Future Developments ― When, What, and in What Order Things Will Move
Finally, let me organize what will happen from here, and when. On the procedural side, the SEC will return review comments on the confidential S-1 it has received, and OpenAI will enter a cycle of successive revisions. If the company decides to proceed with a listing, it must file a "public S-1" at least 15 days before the start of its roadshow — and it is only at that moment that the actual financial statements, segment information, risk factors, and voting rights structure will be exposed to full public scrutiny. This is the single most pivotal juncture at which the recurring themes in this article — revenue, losses, and governance — shift from "reported" to "disclosed."
On timing, multiple reports indicate that OpenAI is targeting a listing as early as September 2026 (autumn), and no later than the fourth quarter, with an IPO target market capitalization of $730 billion to $850 billion (approximately ¥117 trillion to ¥136 trillion) — in line with recent private-round valuations — while some analysts see a possibility of exceeding $1 trillion (approximately ¥160 trillion). However, OpenAI itself has stated that "timing is undecided" and that "remaining private is sometimes easier for the time being," meaning the autumn outlook is not a confirmed schedule. How the market prices the upcoming IPOs of Anthropic and SpaceX will serve as an ideal set of "live test shots" (comps — comparable benchmarks) for OpenAI, and depending on those results, the decision to push forward or wait will likely hinge on what that data reveals.
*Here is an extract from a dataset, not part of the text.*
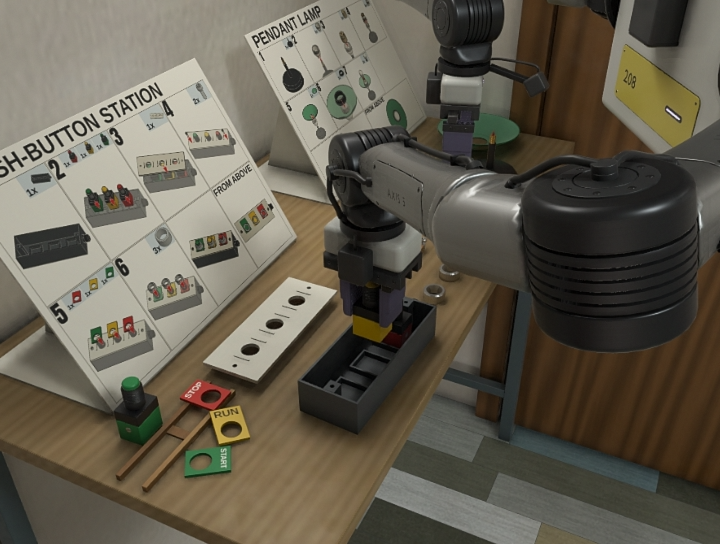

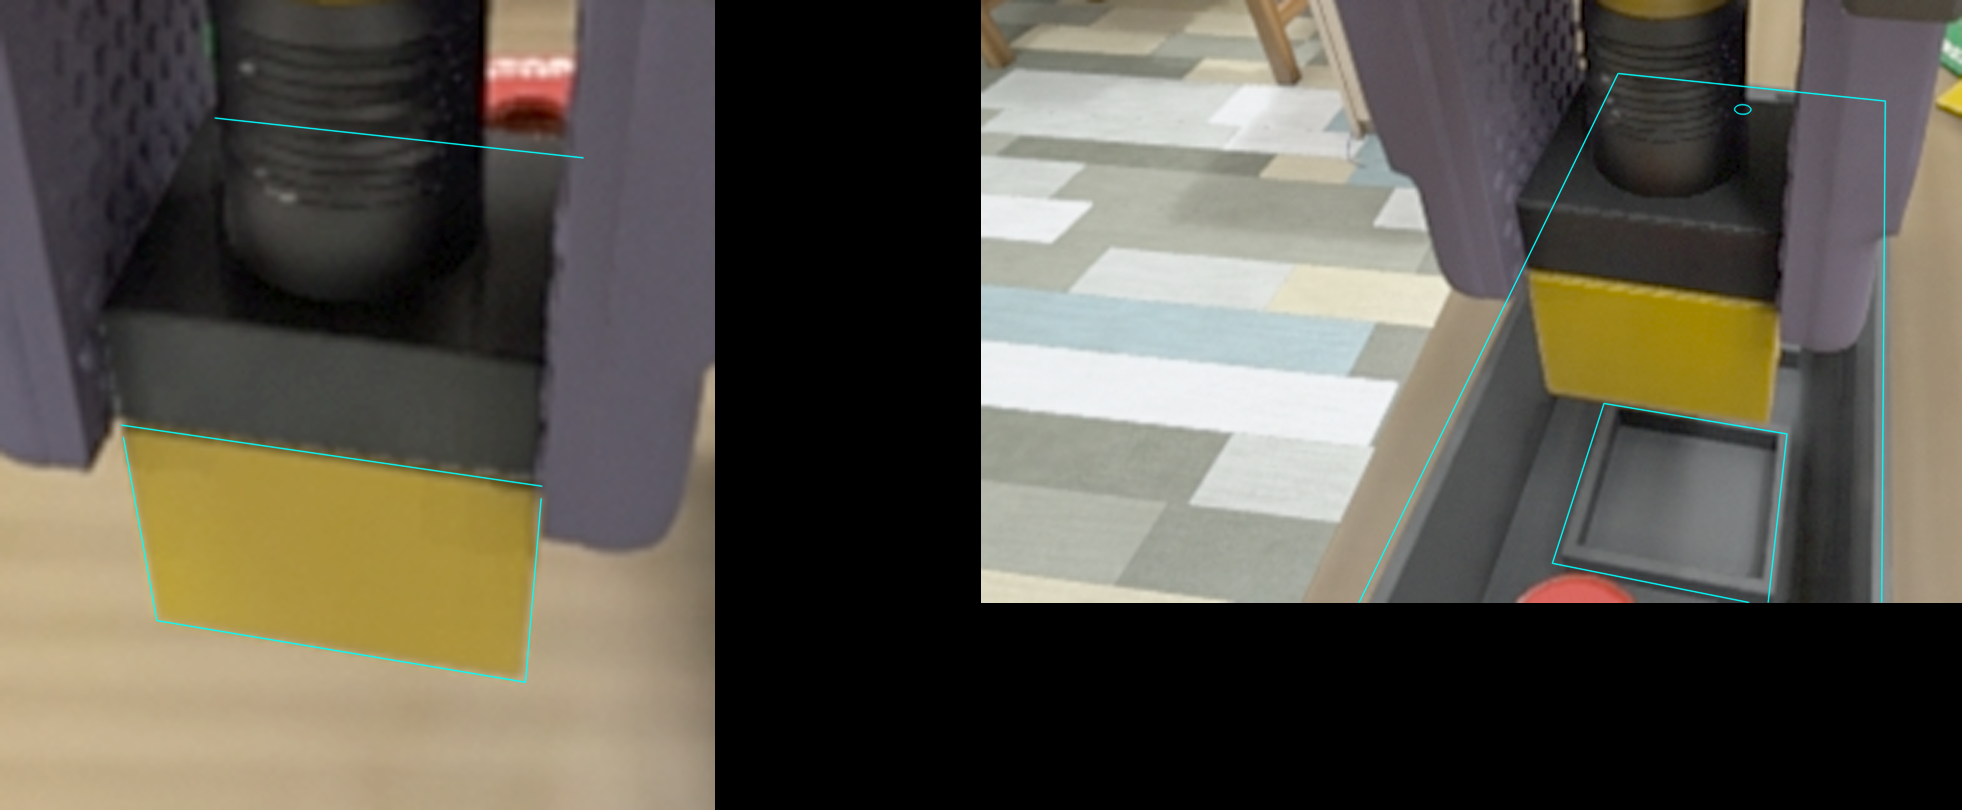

The specific "measurement points" investors should watch from this summer through autumn are, first, the filing of the public S-1 and its contents (in particular, the absolute scale of losses and the path to profitability, disclosure of circular transactions, and governance provisions reflecting control by the nonprofit foundation); second, whether the push toward becoming a "super app" and the goal of raising the enterprise revenue ratio to 50% are proceeding as planned; third, the sustainability of the capital circulation and compute investment linking Nvidia, Oracle, AMD, and SoftBank; fourth, the degree of market tolerance signaled by the post-IPO share prices of Anthropic and SpaceX; and fifth, the interest rate and macro environment. What Silicon Valley VCs see in this filing is not merely the IPO of a single company. The entire AI economy — built atop a massive capital circulation that critics have called "pre-borrowing against real demand" — is being subjected for the first time to the ruthless pricing mechanism of public markets. As the prologue to that reckoning, OpenAI's IPO filing deserves to be recorded as a landmark event.